In hindsight, Alina Simone’s first full-length album, Placelessness, was perfectly titled. Its wandering, threadbare folk highlighted her rangy voice, but it wasn’t until her second record, Everyone Is Crying Out to Me, Beware, that she actually found a place of her own to fully realize her strengths as a singer and performer. There’s more than a little irony to that idea, since her second record was a Russian-sung covers record celebrating the songs of Yanka Dyagileva, but in some ways it may have set up what she’s done on Make Your Own Danger.
If her second record was still hushed in its own right, it also stretched out and held more layers than its predecessors. Make Your Own Danger, though, is a full-fledged band record. The players here are many, and Simone employs them well, crafting dark landscapes on which her voice can roam. With the beautiful black and white artwork, and persistent shadowy tones — Simone’s voice is often placed starkly above the fray, making the other instruments distant and haunting — there’s a real noir feel to the record that works in its favor throughout.
Considering Simone has, to this point, been placed in a deathly folk ghetto with the likes of early Cat Power, her new record is at its best and most exciting when she breaks that mold. The title track shows her new directing perfectly, with a buzzing guitar slicing through the track. The drums charge, cymbals crash and ride, and that guitar dents the song over and over with its sharp angles, offering a tense contrast to Simone’s expansive singing. “Beautiful Machine” uses more muted guitar tones, but they weave thick and moody layers that churn through the song. For her part, Simone breaks the dreamy sway of her voice to shout in the chorus, “I want to feel love, get caught in the echo chamber!” It’ll catch you off-guard, but it’s the kind of quick shift that shows her growth as a songwriter here. Elsewhere, “Day Glow Avenue”, with its languid chords, could have been another spare crooner in Simone’s catalog, but instead the steady drums build up and strings swirl around her and the song becomes huge as it moves along. It’s a new tact for a singer who often used negative space for effect in past work, and she proves just as adroit at filling up space with instruments as she is with the echoing edges of her voice.

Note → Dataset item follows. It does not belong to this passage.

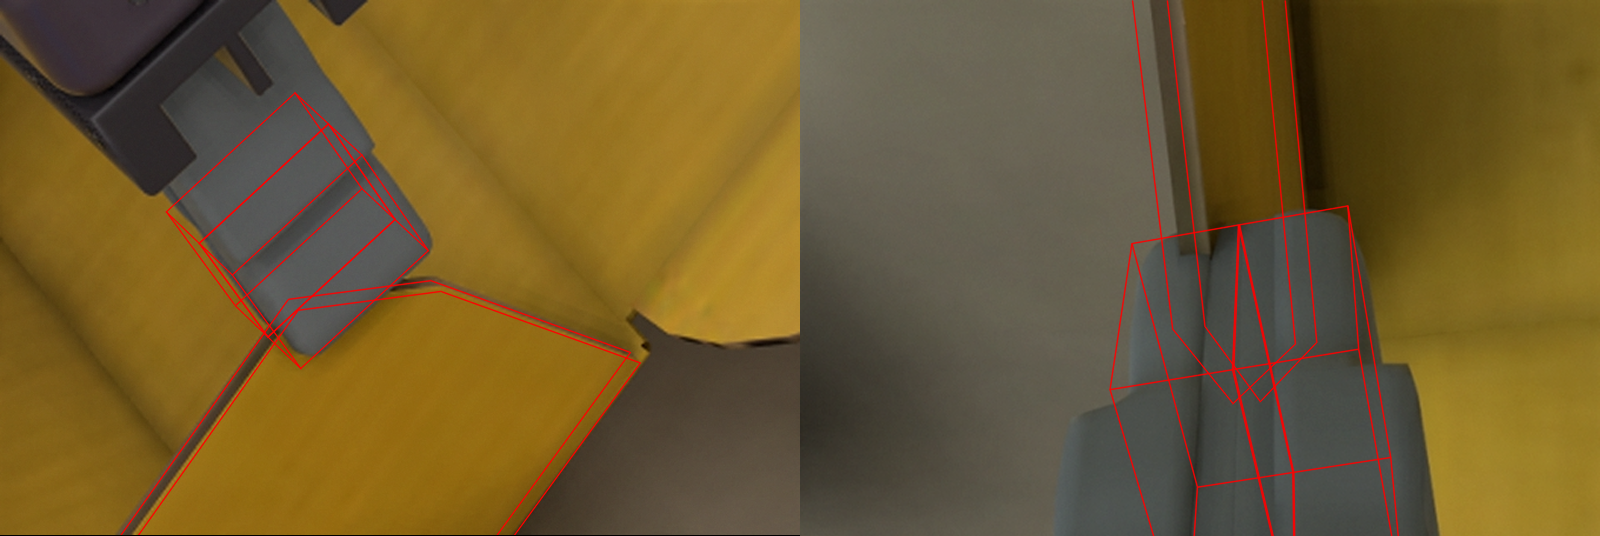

“You Fade Away” is the most up-tempo number on the record, and perhaps its biggest revelation. It starts on a Dexy’s Midnight Runner-type horn riff, but under its brightness a cello runs off a persistent, sinister hum. Percussion clangs away and the guitar offers an up-stroked surf rock hook. None of the parts seem like they should fit, but they come together seamlessly, and Simone recognizes the power of that mix, and lowers her loud voice to a restrained whisper. It’s a complete departure from anything she’s ever done, and manages to feature her singing by not featuring it. Instead, her voice shines because the music behind it is so strong. The song is restless, tangles on itself, but never loses its momentum.
Those energetic moments are so striking that it’s clear Simone has, for the most part, left the folk-singer thing behind. So when the record drifts back to that hushed approach, it doesn’t feel like it fits her anymore. Despite groans of feedback playing against spare acoustic notes, “My Love is a Mountain” trudges along a bit too slowly to fit next to stuff like “You Fade Away”. Closer “Apocalyptic Lullaby” suffers from a similar problem. Both are haunting, and the wandering flute on “Apocalyptic Lullaby” is a surprise, but while they aim to change the tempo they actually bring the record to a halt. The record deals enough in shadow and intrigue — people are on the run, gunshots ring out in the night, voices are heard through walls — that the mood doesn’t need the kind of drastic shift these songs offer.
The exception to this dynamic on the record, though, is the beautiful “Just Here to Watch the Show”. It’s as spare as anything Simone has written, but her vocal performance is stunning. She hits highs you don’t hear on the rest of the record, and the way her voice spins down from those into melancholy lows is downright impressive. Make Your Own Danger shows us that Alina Simone has far more to offer us than the shadowy folk-singer fare. She’s a dynamic singer-songwriter, with some great players around her — drummer John Lynch, with his spare rumble, deserves a lot of credit here — and with this third record, she seems to have hit her stride by setting off on a new musical path.